BalletBoyz, The Talent

The Talent is an eight man line up of contemporary and classical dancers who are part of the BalletBoyz company, founded in 2001. The Talent is a three piece programme and has been touring since 2010 and won the 2011 London Dance Award. Their repertoire is made up of Russell Maliphant’s ‘Torsion’, Paul Roberts ‘Alpha’ and Jarek Cemerek’s ‘Void’. The company performed the Talent at the Grand Opera House in York on 10 March.

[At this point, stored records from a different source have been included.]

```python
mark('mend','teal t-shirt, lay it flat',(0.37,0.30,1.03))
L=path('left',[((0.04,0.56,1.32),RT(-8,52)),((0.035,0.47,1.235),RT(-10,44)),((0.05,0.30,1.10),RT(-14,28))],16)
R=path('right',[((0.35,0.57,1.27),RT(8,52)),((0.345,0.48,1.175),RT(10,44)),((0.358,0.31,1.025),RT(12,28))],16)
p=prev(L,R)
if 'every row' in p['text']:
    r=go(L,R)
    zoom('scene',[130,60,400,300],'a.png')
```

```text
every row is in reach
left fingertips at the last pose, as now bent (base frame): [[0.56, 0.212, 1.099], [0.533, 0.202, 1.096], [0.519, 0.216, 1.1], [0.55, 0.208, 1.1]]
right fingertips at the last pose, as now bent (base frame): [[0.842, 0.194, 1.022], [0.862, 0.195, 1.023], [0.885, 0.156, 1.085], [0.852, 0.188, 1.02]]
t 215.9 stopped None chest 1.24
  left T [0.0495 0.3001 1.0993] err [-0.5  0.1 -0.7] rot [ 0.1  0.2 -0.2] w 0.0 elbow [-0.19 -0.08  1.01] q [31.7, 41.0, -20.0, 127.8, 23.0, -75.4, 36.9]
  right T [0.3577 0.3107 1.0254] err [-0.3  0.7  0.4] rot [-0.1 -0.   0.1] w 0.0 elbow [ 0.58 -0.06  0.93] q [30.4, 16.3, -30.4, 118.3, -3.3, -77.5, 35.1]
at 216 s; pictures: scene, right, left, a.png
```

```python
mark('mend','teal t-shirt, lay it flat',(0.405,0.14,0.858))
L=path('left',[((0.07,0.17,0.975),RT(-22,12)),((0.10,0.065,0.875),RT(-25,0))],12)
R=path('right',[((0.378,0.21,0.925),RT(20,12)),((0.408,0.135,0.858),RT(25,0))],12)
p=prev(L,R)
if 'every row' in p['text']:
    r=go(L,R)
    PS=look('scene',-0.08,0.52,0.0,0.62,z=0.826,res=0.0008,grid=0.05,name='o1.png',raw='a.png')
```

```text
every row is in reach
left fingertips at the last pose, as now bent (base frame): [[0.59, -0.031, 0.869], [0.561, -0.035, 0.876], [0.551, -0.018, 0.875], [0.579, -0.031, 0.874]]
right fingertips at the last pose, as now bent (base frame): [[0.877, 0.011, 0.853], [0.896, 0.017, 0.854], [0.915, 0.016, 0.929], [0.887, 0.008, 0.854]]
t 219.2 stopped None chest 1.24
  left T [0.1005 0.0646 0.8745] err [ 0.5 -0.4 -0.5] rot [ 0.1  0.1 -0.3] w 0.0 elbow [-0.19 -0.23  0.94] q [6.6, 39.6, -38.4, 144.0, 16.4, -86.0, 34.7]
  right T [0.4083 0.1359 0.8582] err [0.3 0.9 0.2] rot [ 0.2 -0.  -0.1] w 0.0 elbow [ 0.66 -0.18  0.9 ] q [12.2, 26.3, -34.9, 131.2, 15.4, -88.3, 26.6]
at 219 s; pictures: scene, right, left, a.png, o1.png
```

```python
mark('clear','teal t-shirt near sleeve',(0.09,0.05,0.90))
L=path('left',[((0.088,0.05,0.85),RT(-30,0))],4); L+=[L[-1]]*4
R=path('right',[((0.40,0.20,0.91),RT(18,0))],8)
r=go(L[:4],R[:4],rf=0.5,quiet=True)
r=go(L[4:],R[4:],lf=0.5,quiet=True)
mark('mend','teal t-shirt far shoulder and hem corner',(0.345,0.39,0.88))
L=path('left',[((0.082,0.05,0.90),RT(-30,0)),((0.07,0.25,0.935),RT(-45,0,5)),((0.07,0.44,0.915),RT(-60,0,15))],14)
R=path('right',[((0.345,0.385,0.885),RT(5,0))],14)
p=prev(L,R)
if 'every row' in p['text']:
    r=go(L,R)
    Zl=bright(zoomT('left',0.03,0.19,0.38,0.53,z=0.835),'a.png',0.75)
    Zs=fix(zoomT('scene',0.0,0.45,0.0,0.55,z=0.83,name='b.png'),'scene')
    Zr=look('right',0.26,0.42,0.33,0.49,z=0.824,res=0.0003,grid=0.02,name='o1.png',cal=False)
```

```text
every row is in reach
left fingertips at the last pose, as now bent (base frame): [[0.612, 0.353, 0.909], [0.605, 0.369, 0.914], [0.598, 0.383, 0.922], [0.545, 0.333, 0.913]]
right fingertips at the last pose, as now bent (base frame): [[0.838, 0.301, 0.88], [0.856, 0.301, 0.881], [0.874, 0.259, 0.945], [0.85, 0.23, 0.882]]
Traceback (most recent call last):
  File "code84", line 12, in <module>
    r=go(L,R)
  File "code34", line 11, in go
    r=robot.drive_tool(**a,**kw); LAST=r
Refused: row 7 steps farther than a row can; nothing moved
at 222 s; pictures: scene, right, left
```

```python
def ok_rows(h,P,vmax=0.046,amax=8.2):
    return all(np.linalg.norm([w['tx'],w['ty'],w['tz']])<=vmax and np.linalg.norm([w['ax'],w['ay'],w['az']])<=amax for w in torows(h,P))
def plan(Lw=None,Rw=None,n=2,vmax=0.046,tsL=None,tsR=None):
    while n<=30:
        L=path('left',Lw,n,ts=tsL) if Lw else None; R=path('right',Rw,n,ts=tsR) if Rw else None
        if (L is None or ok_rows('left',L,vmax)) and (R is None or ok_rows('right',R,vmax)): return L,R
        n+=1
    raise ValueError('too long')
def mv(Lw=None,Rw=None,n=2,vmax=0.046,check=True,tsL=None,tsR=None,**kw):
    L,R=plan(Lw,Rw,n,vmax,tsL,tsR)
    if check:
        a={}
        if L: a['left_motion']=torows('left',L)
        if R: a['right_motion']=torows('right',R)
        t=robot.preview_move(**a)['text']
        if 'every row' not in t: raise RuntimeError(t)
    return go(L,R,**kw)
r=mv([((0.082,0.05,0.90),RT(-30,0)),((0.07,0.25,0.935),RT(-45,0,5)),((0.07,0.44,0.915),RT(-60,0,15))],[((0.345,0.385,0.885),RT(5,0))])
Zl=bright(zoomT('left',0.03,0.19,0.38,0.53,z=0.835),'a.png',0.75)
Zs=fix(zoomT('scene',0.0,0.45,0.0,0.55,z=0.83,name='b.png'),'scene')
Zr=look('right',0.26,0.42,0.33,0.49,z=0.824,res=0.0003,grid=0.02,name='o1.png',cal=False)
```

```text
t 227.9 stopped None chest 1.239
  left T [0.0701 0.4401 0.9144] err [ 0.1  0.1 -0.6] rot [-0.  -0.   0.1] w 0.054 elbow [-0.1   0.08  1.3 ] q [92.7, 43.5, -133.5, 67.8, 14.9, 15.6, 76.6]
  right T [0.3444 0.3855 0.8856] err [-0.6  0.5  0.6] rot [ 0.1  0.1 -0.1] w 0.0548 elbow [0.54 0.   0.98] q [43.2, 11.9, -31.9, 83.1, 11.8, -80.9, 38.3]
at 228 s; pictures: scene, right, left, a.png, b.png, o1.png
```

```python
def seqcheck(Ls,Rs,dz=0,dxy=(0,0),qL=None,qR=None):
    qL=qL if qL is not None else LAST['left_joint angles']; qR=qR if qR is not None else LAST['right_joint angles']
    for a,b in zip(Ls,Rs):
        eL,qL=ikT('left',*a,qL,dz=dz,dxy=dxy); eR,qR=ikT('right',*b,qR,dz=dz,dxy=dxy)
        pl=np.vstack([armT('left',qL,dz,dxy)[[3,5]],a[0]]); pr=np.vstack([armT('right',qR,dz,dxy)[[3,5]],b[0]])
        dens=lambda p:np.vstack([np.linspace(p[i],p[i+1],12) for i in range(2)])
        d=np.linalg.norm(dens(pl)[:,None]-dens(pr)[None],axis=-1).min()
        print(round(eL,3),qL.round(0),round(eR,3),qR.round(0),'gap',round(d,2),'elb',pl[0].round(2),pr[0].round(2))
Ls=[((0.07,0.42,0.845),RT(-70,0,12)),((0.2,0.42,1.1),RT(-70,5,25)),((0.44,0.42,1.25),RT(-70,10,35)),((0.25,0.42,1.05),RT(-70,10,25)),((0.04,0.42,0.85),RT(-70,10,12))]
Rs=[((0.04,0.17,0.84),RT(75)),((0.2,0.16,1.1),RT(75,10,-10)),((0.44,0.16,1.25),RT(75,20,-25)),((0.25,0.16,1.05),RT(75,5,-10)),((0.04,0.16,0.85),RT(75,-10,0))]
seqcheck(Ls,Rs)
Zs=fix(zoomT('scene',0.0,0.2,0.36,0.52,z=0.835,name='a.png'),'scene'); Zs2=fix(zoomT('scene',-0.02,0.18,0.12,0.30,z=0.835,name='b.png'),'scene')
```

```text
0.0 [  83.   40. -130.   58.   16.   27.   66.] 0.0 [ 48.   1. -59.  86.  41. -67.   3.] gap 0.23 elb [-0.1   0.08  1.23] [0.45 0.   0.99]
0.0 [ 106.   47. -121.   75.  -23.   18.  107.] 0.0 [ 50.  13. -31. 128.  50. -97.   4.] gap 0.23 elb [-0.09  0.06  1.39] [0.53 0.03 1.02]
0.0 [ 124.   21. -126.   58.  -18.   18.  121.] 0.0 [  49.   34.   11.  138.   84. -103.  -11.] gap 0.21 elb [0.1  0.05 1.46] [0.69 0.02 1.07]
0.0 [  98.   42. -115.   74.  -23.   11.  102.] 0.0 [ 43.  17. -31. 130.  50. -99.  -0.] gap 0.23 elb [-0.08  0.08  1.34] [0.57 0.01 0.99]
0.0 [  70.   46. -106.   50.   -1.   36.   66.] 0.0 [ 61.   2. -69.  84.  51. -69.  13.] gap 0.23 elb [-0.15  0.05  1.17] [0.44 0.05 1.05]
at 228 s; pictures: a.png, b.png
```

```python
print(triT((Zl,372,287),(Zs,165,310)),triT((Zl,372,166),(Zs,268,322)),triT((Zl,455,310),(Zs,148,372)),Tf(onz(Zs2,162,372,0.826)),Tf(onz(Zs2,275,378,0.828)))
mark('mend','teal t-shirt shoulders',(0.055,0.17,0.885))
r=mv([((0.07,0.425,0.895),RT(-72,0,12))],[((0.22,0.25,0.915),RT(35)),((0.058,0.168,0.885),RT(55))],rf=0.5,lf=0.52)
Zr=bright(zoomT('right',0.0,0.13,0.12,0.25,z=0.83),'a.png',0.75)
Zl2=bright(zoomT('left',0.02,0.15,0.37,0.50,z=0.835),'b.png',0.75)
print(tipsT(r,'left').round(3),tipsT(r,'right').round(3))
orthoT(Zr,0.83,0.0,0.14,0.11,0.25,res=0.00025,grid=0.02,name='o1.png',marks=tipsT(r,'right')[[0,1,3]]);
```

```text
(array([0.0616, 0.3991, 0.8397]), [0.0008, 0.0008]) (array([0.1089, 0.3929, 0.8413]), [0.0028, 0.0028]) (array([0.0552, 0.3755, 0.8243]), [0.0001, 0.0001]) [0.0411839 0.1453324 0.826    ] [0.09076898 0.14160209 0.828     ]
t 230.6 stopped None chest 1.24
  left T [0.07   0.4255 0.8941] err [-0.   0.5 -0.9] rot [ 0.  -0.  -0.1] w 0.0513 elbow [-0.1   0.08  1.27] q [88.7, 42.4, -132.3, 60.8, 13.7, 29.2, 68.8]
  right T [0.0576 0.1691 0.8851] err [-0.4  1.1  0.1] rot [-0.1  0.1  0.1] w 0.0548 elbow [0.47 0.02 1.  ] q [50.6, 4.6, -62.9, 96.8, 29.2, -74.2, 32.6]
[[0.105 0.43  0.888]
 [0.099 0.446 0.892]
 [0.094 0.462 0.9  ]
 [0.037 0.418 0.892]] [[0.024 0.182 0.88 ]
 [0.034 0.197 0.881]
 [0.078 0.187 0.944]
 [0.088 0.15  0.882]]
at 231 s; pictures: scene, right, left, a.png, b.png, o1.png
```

As a big fan of Robert North’s ‘Troy Game’ and Dein Perry’s ‘Tap Dogs’, I was bound to expect a lot from an all-male dance company and in many ways the repertoire of talent met and exceeded my expectations. The Talent is very distinct from what I’ve seen before in that it doesn’t go out of its way to be masculine. Of course, it inherently is; take eight well-built dancers, let them take their tops off and leave their tattoos uncovered and it’s masculine. The movement, however, is a different story; in all three dances there is a lot of contact work that requires incredible strength, but the fluidity of the dancing saves it from simply being a game of brute force. There is something breath-taking in seeing a grown man drop to the floor from 6 feet and not make a sound.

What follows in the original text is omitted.